Diyanet İşleri Başkanlığı Din İşleri Yüksek Kurulu, Gazzelilere yönelik tehcir planına yönelik toplandı.
Toplantıda alınan kararlarda tehcir planına tepki gösteren Kurul, Filistin’de uzun yıllardır süregelen zulüm, işgal, sürgün ve soykırıma karşı bütün Müslümanların ortak tavrının çerçevesini genişleterek güçlendirmesi gerektiğine vurgu yaptı.
Toplantı sonrası alınan kararların “Gazze’de Devam Eden İşgal, Soykırım ve Sürgün Hakkında” başlığıyla yer aldığı açıklamada, şunlar kaydedildi:
“Yaklaşık bir asır önce Filistin topraklarında haksız ve hukuksuz bir işgal başlamış, bu durum; sistematik olarak baskı, işkence, sürgün ve katliamlarla devam etmiş ve 7 Ekim 2023 sonrası çok farklı bir boyut kazanmıştır. Dini, ahlaki ve insani değerler ile uluslararası hukuk normları ayaklar altına alınarak Gazze’de insanlık dışı büyük bir katliam ve soykırım işlenmiştir. Çocuk, kadın, yaşlı ve hasta ayrımı yapılmaksızın topyekûn bir halk hunharca hedef alınmış, on binlerce insan katledilmiş, yüz bini aşkın sivil yaralanmış; masum insanların gıda, su, elektrik, barınma ve tedavi gibi temel insani hakları kasten ve insafsızca engellenmiştir. Zulüm, her geçen gün şiddetini artırmış, sivil yerleşim yerleri, ibadethaneler, okul ve hastaneler ağır bombardımana tabi tutulmuş ve korkunç bir yıkım gerçekleştirilmiştir. Dünyanın gözü önünde meydana gelen ve her bakımdan suç oluşturan bu durum ortadayken; bir de Gazzelilerin, kendilerine ait öz vatanlarından koparılarak başka ülkelere sürgün edilmesi gibi akla, dini-insani değerlere ve evrensel hukuk normlarına aykırı planlar gündeme getirilmiştir. Bütün bu eylem ve girişimler başta Müslümanlar olmak üzere tüm vicdan sahipleri tarafından karşı çıkılması gereken zulüm ve insanlık suçu oluşturmaktadır.

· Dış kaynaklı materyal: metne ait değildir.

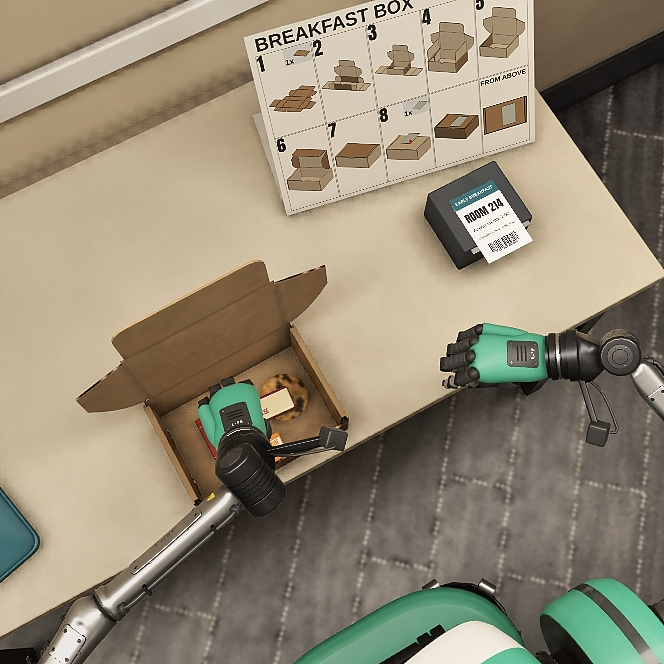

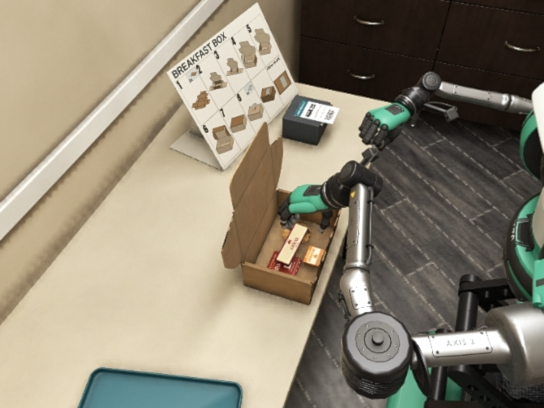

İslam dini, başka bir şart aramaksızın sadece insan olduğu için her bireyin hayat ve mülkiyet hakkının dokunulmazlığı gibi temel haklara sahip olduğunu esas olarak kabul eder. Nitekim İslam, haksız yere bir insanı öldürmeyi, insanların tamamını öldürmek kadar ağır bir suç olarak görmüştür. Aslında bu esas, bütün dinlerin ortak hükmüdür. Bu durum insan hakları evrensel beyannamesinde de teminat altına alınmış olup bütün uluslararası hukuk normları buna göre düzenlenmiştir.
Bütün bunlar dikkate alındığında İslami ve insani açıdan şu hususlar önem arz etmektedir:
1. Gazze başta olmak üzere bütün dünyada katliamı ve soykırımı önlemek, zulme maruz kalanlarla tam bir dayanışma içerisinde olmak, hak ve adalet uğruna çalışmak İslami ve insani bir yükümlülüktür.
2. Filistin topraklarının haksız ve hukuksuz bir şekilde işgal edilmesinin, süregelen baskı, sindirme, öldürme ve sürgünlerle işgali kalıcı hale getirme çabalarının hiçbir meşruiyeti yoktur.
3. Zalime ve işgalcilere doğrudan ya da dolaylı her türlü destek, dinen ve ahlaken vebal oluşturur. Bu tür davranışlardan kaçınılmalı ve bu tutum hassasiyetle sürdürülmelidir. Zira zulme destek, zulümdür.
4. Bu zulüm, işgal, sürgün ve soykırıma karşı bütün Müslümanlar ortak tavır çerçevesini genişleterek güçlendirmelidir.
5. Filistin halkına karşı işlenen bu vahşeti durdurmak için İslam dünyasının bütün kurum ve kuruluşları her türlü imkanını seferber etmelidir.
6. Gazze’nin yeniden imar edilerek asıl sahipleri olan Filistin halkına teslim edilmesi yönünde gerekli adımlar bir an evvel atılmalıdır.”